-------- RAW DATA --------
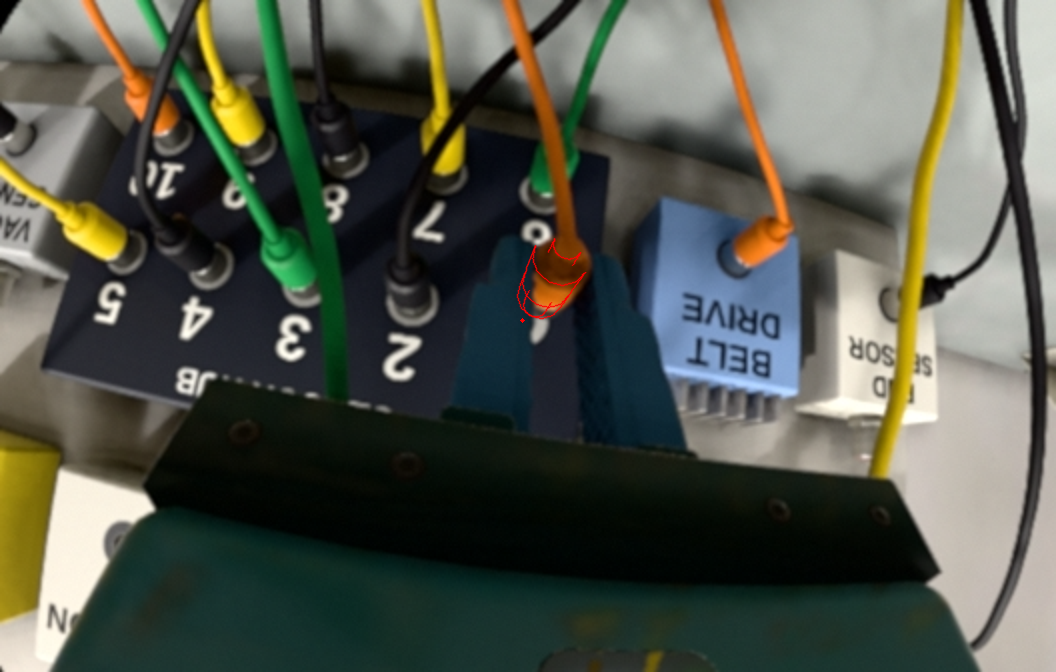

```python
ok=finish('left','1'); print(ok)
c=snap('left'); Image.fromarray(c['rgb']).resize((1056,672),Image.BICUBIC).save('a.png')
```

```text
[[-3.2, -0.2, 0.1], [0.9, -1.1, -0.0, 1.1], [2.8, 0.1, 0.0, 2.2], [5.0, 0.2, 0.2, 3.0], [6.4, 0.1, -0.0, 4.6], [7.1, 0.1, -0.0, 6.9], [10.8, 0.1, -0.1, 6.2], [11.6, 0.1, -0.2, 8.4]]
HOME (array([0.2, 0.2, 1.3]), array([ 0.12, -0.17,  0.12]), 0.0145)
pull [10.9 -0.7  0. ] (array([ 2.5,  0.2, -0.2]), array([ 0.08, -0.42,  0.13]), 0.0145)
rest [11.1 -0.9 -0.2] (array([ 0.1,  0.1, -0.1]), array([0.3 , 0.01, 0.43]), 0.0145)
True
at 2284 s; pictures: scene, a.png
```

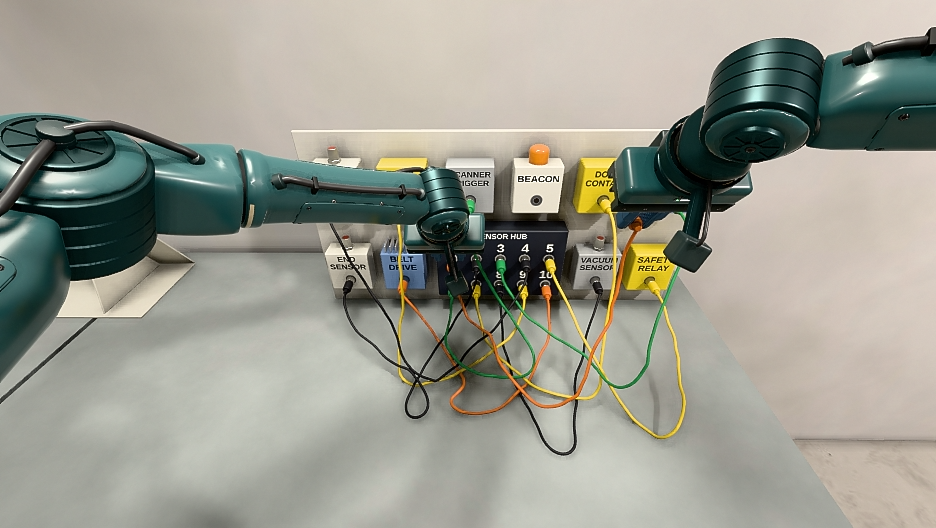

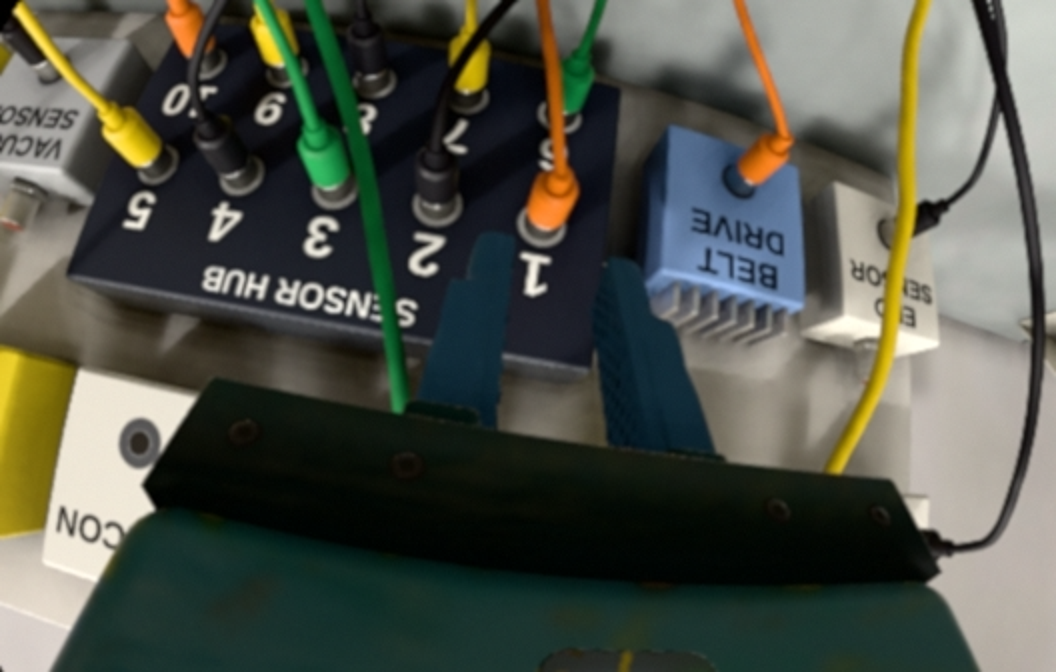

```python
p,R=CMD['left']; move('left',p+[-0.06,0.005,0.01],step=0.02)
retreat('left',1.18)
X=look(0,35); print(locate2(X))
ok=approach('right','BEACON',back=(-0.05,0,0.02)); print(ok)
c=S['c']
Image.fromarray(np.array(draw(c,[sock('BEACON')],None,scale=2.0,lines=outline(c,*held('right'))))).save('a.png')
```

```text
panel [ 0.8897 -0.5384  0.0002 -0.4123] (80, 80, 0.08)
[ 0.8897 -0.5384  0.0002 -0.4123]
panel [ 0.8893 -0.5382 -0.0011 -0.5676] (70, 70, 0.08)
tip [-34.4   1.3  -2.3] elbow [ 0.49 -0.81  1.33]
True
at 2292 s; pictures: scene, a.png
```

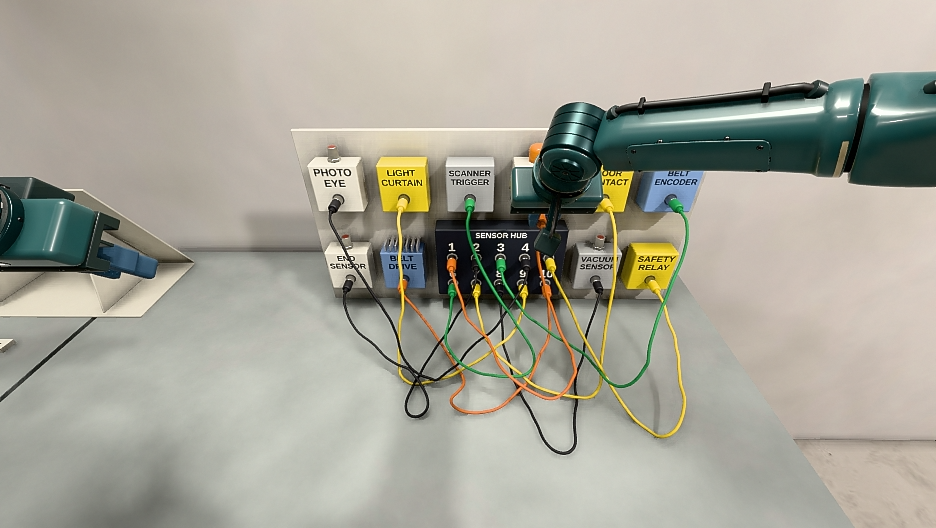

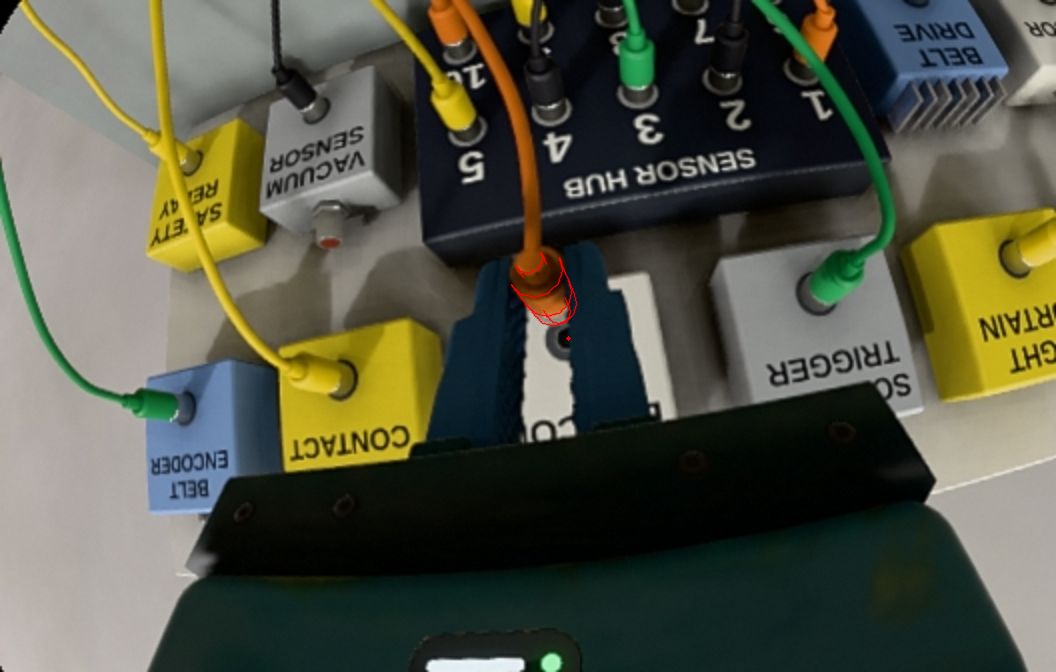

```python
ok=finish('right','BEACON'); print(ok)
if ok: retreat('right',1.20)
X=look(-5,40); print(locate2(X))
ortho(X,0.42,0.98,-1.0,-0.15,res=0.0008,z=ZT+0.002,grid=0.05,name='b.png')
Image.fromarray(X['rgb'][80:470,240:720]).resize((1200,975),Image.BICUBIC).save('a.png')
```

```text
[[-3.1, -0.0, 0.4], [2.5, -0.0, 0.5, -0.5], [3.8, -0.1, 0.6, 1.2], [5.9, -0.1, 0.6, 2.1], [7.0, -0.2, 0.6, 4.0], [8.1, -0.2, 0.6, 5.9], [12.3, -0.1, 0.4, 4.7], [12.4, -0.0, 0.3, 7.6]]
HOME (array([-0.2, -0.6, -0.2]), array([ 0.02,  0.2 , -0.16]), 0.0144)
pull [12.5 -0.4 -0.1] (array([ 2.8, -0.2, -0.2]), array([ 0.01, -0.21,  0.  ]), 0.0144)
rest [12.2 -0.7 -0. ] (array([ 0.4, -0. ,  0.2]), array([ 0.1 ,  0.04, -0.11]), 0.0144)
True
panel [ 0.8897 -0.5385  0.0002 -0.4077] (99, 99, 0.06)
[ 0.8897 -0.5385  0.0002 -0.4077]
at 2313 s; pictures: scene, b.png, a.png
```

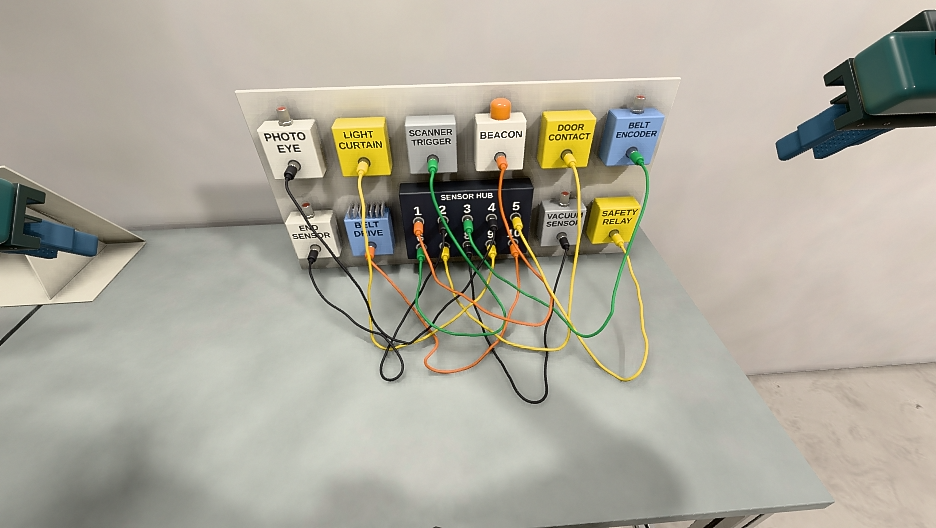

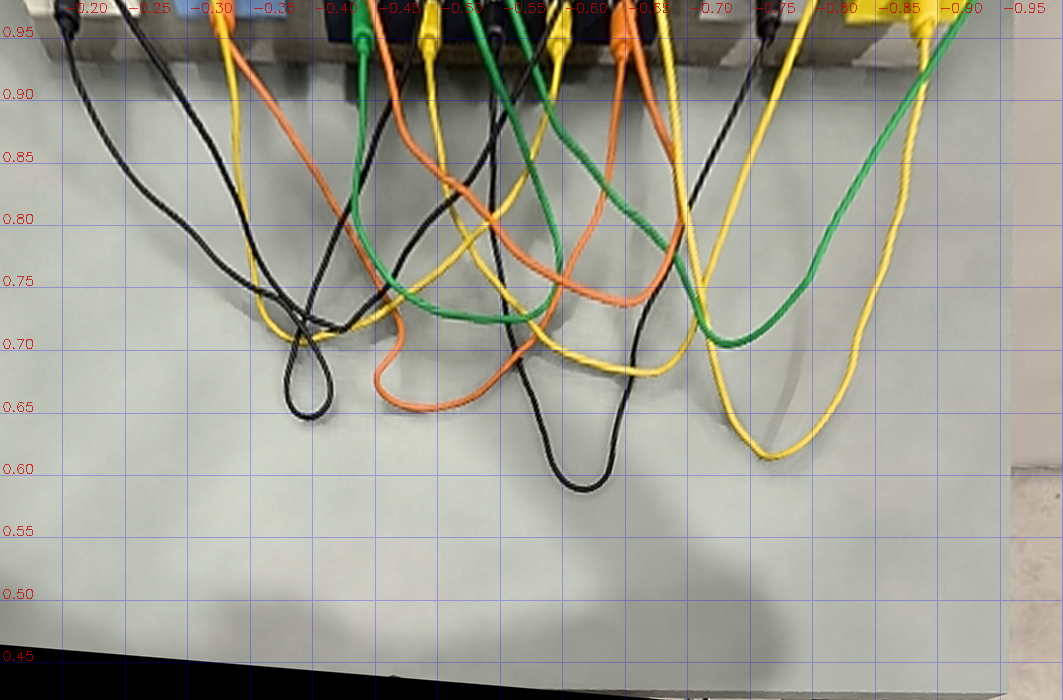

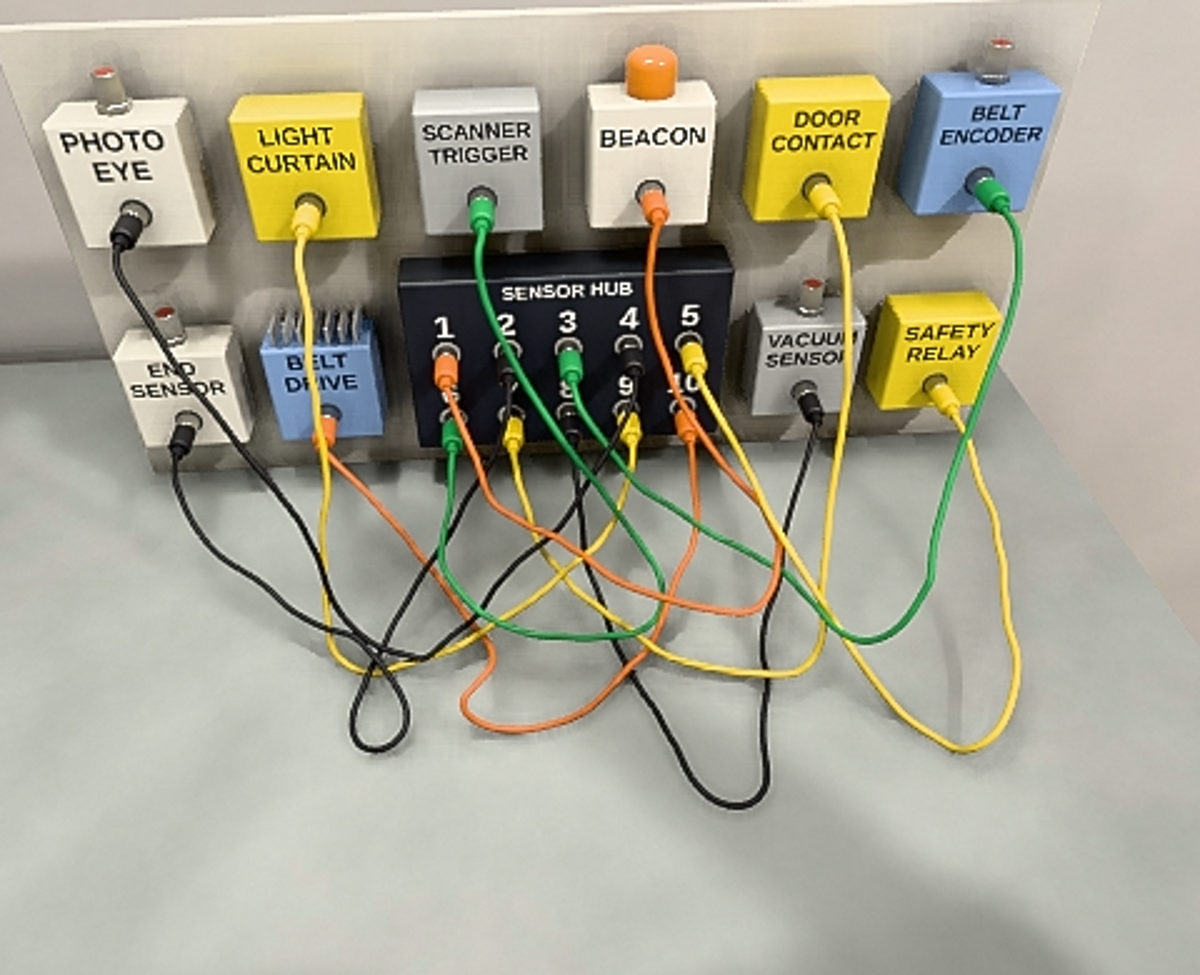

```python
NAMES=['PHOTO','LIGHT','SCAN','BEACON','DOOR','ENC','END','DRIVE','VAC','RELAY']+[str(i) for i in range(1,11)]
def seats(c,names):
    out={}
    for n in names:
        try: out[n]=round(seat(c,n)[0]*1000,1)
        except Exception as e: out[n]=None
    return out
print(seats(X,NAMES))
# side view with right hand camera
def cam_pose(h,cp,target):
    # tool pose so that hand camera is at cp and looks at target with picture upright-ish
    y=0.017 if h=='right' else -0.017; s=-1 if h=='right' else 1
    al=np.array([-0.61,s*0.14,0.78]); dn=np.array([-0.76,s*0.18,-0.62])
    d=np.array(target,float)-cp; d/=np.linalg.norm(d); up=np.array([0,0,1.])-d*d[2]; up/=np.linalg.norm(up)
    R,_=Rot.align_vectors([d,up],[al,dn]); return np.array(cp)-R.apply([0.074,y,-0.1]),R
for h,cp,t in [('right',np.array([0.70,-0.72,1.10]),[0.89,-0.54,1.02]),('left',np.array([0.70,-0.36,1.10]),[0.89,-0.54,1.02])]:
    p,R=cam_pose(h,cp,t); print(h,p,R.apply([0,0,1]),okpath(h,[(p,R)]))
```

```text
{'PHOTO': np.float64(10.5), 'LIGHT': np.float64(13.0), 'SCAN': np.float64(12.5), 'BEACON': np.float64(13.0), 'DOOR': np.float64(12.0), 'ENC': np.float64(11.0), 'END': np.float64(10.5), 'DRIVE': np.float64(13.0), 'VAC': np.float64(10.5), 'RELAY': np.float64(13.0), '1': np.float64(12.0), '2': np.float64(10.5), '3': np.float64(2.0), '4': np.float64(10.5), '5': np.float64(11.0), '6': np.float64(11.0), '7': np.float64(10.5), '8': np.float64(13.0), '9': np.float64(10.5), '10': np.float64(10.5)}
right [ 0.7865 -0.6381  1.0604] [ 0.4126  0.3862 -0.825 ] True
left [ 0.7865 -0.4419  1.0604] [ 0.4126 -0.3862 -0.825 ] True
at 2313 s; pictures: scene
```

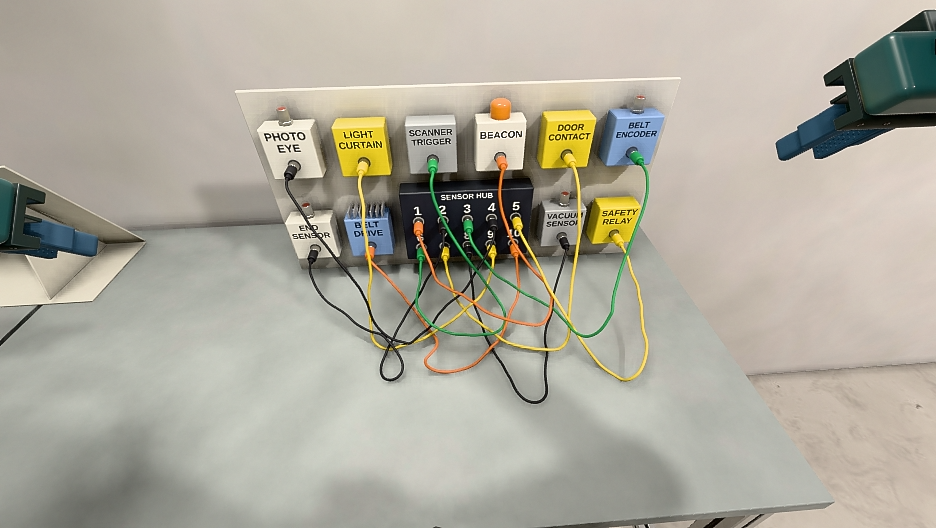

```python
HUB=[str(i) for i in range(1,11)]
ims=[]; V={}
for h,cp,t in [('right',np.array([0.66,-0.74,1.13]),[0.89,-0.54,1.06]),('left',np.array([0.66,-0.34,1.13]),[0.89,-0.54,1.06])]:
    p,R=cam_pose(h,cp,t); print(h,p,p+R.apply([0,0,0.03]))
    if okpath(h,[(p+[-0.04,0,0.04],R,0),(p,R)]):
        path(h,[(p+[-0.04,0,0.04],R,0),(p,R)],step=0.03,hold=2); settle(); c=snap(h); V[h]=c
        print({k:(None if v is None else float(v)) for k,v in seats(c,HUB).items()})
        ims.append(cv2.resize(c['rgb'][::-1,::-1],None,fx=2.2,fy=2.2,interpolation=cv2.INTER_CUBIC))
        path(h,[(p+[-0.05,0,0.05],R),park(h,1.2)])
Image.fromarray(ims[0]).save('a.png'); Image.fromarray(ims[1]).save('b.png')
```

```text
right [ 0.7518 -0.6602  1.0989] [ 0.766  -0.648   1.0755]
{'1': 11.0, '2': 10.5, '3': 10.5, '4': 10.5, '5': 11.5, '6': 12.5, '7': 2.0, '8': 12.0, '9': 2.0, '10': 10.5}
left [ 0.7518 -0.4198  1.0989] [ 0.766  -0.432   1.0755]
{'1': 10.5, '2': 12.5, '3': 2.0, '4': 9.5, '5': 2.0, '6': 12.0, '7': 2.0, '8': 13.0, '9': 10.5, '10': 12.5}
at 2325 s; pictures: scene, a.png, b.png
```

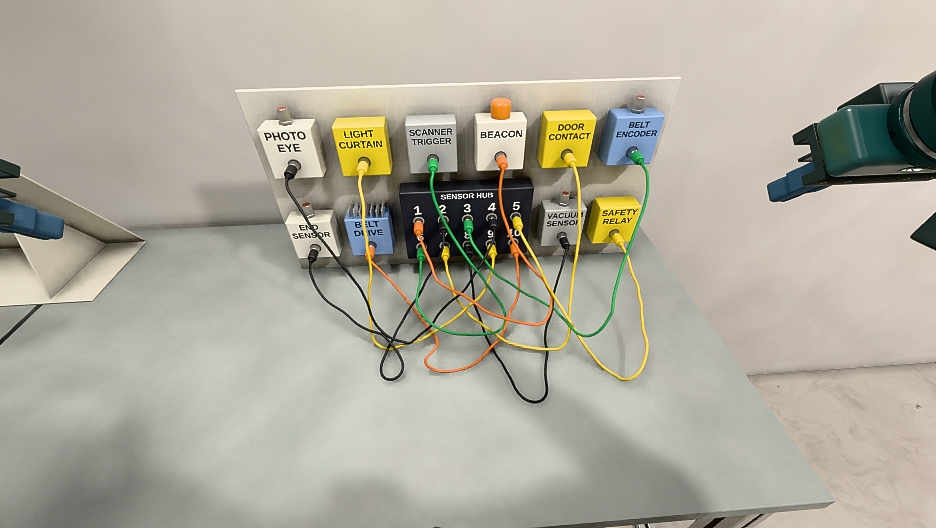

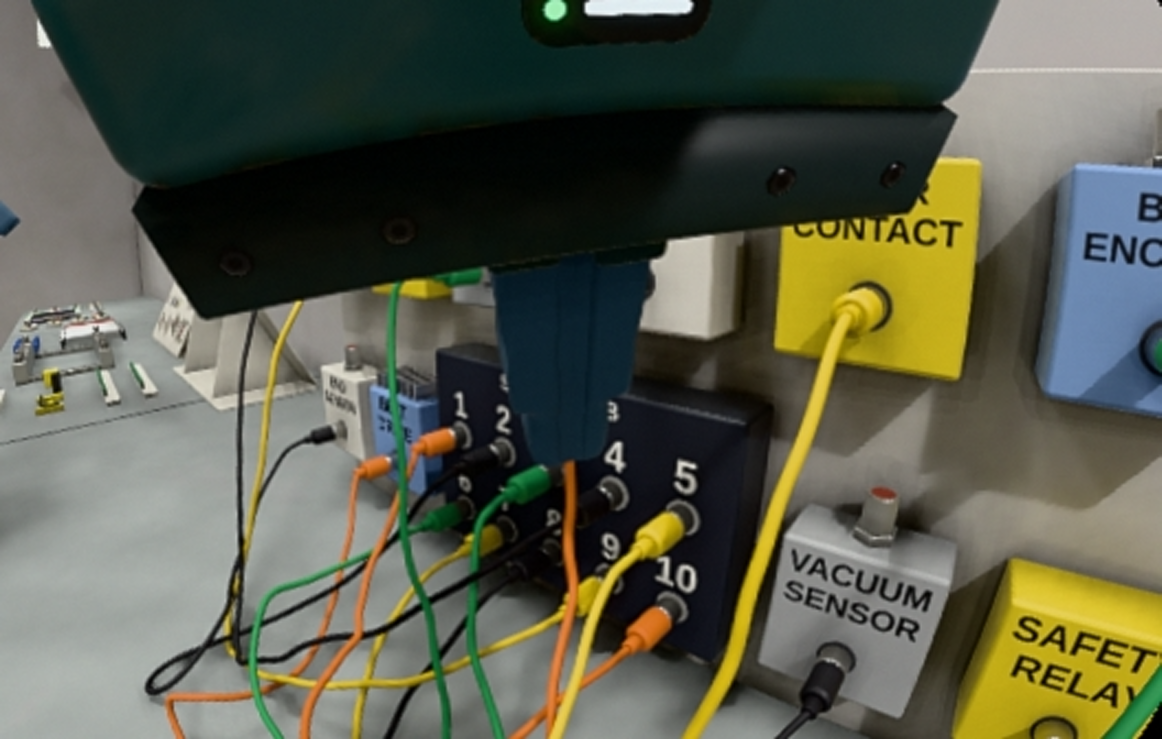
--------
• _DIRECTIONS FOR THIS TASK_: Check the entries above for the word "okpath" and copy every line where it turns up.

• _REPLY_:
    p,R=cam_pose(h,cp,t); print(h,p,R.apply([0,0,1]),okpath(h,[(p,R)]))
    if okpath(h,[(p+[-0.04,0,0.04],R,0),(p,R)]):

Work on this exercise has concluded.